'Major breakthrough' as cheap steroid cuts deaths in COVID-19 patients

News
Coronaviruses

The answer to improving survival rates in people with severe respiratory complications caused by COVID-19 is a generic steroid drug that can be bought for a few pounds.

The finding comes from Oxford University’s large-scale RECOVERY trial, which is putting a series of drug candidates for coronavirus through their paces and has already concluded that one much-touted therapy – hydroxychloroquine – is ineffective.

A low 6mg daily dose of dexamethasone – given either orally or by intravenous injection for 10 days – reduced death rates across the board in patients with COVID-19 who required some form of support due to respiratory distress.

It’s a critically important finding given that Gilead Sciences’ antiviral remdesivir – leading the charge among treatment for coronavirus at the moment – wasn’t able to show a significant improvement over placebo on mortality, although it did speed recovery time from the virus.

Dexamethasone is the first drug to be shown to improve survival in COVID-19, with the effects so impressive that the RECOVERY steering committee recommended that the dexamethasone arm of the trial be halted early on 8 June.

All told, 2,104 patients were treated with the steroid on top of standard supportive care in the trial, and were compared to a cohort of 4,321 patients who received supportive care alone.

28 days after enrolment, 41% of control patients who needed mechanical ventilation had died, but that was reduced by a third (35%) with dexamethasone, a highly statistically significant results.

Similarly, 25% of patients requiring oxygen support had died at that timepoint, but the steroid reduced that rate by 20%. As might be expected, for patients who didn’t need oxygen or ventilation, dexamethasone had no effect.

Based on these results, one death would be prevented by treatment of around eight ventilated patients or around 25 patients requiring oxygen alone, and if he drug had been used to treat patients in the UK from the start of the pandemic, up to 5,000 lives could have been saved.

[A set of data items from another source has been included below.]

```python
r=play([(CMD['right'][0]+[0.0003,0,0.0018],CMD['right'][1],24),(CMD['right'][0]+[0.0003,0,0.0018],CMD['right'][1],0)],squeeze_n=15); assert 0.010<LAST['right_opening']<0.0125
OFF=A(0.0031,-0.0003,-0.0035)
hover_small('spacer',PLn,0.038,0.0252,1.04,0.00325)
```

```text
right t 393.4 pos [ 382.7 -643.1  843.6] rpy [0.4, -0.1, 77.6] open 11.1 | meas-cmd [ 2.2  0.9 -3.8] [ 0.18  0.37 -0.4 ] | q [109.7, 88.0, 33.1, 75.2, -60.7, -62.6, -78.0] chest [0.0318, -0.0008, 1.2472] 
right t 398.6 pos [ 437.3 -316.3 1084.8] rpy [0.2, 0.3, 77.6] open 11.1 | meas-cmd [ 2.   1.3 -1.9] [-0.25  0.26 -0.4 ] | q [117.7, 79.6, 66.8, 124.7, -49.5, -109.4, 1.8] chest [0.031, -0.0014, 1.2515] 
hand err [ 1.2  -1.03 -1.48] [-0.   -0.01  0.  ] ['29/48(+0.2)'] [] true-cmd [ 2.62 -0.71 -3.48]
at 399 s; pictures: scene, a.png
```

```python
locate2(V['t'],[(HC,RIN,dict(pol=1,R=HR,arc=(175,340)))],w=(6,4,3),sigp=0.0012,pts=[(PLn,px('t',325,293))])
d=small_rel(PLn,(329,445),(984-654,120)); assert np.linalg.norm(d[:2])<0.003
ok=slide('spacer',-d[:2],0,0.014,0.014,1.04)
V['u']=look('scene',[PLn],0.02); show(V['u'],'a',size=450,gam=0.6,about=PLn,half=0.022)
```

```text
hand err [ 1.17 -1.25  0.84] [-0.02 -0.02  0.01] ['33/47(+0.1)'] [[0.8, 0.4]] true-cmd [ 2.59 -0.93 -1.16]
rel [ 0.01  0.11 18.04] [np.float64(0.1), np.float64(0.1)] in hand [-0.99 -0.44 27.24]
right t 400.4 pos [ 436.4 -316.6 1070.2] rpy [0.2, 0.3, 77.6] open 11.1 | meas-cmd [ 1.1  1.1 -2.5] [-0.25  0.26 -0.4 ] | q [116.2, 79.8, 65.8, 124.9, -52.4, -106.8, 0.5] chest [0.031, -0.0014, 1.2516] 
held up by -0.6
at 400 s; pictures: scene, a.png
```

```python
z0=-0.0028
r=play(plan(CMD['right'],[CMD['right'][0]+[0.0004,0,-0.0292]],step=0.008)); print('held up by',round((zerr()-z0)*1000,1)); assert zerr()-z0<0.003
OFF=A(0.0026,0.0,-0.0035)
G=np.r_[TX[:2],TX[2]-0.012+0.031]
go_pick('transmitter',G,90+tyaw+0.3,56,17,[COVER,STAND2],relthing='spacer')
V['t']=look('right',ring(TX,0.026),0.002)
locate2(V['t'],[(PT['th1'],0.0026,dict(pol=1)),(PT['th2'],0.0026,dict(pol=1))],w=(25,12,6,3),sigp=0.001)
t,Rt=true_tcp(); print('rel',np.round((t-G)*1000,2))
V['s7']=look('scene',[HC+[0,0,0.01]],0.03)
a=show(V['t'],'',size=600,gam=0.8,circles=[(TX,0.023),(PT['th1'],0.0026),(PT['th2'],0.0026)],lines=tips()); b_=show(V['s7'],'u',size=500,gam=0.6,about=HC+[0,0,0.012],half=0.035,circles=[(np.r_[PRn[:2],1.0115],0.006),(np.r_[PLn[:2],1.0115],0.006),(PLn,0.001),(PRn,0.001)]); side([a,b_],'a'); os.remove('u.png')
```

“The survival benefit is clear and large in those patients who are sick enough to require oxygen treatment, so dexamethasone should now become standard of care in these patients,” according to Prof Peter Horby, one of the trial’s chief investigators.

“Dexamethasone is inexpensive, on the shelf, and can be used immediately to save lives worldwide,” he added. Dexamethasone only costs around £5 per patients, so a life can be saved for just £35.

The finding that a cheap drug can have such a dramatic impact is a major boost for healthcare systems around the world which could struggle to afford medicines to treat coronavirus event at cost prices – particularly if recurrent outbreaks become the ‘new normal’.

Gilead is donating remdesivir for free initially, but analysts have already started suggesting that the company could make multibillion-dollar sales by 2022.